Four have closed in the South Island and two in the north leaving over 960 people redundant, but Silver Fern Farms (SFF) chief executive Keith Cooper said in an interview that he believed the South Island still had five surplus processing chains, given estimates of 2.2 million fewer sheep and lambs available for processing next year due to changing land use.
"We've certainly taken out what we believe we'll be impacted on, but I would say other companies need to address capacity issues," Mr Cooper said.
Reducing capacity did not necessarily mean plant closure, he said, but reducing shifts or reducing the amount of overtime worked.

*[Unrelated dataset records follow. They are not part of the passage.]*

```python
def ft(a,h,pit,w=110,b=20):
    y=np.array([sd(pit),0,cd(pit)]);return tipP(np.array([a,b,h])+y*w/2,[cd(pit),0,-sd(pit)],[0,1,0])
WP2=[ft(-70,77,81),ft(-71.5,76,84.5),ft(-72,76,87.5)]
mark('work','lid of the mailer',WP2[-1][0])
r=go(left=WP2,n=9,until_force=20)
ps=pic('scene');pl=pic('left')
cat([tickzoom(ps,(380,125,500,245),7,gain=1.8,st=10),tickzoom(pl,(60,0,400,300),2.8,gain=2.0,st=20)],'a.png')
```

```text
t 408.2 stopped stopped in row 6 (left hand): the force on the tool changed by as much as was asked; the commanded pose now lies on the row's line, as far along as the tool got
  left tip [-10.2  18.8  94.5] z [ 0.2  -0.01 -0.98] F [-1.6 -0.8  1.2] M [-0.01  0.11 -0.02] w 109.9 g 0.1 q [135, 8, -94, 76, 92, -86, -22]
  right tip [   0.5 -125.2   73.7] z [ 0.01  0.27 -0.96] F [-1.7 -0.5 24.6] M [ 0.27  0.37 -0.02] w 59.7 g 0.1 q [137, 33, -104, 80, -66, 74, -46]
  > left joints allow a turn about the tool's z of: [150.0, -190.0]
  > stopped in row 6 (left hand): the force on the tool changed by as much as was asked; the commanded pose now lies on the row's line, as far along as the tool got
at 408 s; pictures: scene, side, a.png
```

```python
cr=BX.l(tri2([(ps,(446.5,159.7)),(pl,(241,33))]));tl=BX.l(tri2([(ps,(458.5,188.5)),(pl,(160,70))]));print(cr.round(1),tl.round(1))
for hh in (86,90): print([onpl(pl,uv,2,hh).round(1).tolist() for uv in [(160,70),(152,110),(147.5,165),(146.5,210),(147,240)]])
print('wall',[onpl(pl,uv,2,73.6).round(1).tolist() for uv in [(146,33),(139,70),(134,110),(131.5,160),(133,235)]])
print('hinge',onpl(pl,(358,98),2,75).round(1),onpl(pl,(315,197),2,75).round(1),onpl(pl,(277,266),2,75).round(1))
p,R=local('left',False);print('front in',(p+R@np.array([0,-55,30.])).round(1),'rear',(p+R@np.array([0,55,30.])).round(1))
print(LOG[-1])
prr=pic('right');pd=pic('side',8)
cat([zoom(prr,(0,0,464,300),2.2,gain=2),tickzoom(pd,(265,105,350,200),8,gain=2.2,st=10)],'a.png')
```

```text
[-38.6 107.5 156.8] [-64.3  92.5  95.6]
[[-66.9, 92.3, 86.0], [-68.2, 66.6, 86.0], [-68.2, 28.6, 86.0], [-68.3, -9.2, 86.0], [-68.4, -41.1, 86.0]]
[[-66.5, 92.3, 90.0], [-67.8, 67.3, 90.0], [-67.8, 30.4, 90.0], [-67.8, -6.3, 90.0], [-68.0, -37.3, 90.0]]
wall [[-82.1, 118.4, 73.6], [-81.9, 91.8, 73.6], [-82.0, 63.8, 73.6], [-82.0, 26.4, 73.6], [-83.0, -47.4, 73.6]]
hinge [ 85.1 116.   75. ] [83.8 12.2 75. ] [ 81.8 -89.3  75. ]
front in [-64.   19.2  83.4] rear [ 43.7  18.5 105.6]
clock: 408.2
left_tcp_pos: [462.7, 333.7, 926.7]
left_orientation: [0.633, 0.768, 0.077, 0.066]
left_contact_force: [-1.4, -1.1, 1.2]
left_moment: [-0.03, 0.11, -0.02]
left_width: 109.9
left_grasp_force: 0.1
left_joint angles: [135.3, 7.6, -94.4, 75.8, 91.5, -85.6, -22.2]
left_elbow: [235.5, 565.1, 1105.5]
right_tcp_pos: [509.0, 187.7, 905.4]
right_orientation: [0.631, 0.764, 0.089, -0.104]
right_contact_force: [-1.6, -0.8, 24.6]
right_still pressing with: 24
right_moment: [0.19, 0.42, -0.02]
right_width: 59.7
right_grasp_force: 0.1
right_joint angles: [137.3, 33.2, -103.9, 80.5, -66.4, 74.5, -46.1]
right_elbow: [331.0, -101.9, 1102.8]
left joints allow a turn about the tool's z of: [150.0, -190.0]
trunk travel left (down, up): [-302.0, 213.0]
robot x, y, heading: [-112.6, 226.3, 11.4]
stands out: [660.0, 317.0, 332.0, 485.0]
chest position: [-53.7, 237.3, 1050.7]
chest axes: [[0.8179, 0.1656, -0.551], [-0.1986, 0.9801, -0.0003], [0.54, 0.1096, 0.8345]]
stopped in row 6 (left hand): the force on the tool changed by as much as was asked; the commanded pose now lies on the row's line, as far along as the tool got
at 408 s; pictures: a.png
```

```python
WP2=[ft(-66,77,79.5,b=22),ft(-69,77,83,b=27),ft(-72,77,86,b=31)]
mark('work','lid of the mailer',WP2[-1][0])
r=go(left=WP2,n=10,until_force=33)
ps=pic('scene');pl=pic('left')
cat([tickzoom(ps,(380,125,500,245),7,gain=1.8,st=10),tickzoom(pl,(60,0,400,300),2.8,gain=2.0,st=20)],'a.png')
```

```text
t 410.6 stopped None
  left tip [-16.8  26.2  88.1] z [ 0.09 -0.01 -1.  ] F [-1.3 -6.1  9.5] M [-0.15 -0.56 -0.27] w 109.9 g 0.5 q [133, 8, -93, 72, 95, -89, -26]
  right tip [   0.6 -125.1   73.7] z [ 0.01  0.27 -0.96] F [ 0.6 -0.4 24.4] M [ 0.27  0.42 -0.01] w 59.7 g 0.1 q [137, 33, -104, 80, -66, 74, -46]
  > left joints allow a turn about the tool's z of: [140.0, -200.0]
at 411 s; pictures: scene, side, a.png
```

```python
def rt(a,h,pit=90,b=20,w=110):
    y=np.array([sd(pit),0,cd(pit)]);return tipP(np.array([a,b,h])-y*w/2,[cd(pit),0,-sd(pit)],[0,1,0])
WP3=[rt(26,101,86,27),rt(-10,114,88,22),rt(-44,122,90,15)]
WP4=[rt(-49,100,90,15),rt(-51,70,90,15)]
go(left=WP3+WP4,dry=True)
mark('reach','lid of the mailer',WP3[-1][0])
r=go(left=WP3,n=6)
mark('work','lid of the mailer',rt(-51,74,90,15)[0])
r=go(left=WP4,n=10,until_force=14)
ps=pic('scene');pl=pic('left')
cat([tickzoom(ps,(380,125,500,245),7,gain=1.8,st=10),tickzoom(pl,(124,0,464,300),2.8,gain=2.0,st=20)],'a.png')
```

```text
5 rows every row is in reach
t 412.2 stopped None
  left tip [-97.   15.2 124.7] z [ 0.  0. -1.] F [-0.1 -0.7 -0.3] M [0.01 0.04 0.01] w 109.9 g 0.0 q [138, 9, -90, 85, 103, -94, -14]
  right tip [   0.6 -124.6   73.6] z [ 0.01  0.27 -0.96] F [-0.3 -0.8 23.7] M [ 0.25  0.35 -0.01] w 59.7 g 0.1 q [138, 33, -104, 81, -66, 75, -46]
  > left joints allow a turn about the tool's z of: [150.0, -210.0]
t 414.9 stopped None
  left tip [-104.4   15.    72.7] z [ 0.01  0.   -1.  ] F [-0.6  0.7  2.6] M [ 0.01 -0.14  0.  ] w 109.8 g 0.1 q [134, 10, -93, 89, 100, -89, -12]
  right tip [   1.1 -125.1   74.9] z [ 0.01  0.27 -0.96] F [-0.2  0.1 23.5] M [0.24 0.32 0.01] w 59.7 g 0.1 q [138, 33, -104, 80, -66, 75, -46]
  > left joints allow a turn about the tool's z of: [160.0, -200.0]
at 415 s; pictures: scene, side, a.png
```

Yesterday's announcement the Belfast-based plant would close means the loss of 225 processing jobs and another 24 in administration, but Mr Cooper said about 70 of those could be redeployed at a lamb cutting operation being retained and at the nearby Islington and Belfast plants.
The need for significant capital investment in the Canterbury plant's effluent and environmental systems, limited development options and proximity to residential areas, made the plant "less tenable than other processing options."
Its boning room facilities would remain to meet demand for chilled lamb but as Canterbury was SFF's most northern works, sheep and lamb from the north of the island would now be processed at the Fairton works near Ashburton.
The announcement marked the end of SFF's Project Rightsize, designed to align processing capacity with supply, enhance financial performance and reposition the business under its new Silver Fern Farms brand.
Mr Cooper said operational savings from Project Rightsize would save the company "tens of millions of dollars," helping it turn around a $40 million loss last financial year.
Mr Cooper said this move removed an impedient to merger talks with the Alliance Group, which rejected a merger last year over concerns about SFF's excess processing capacity and debt.
No recent new discussions have been held and Mr Cooper said nothing was likely to happen until SFF shareholders voted in September on a proposal by rural servicing company PGG Wrightson to buy 50% of the company for $220 million.
"These decisive actions coupled to the proposed partnership with PGG Wrightson and commitment of additional capital of $220 million, should now address the concerns Alliance had with a merger last year."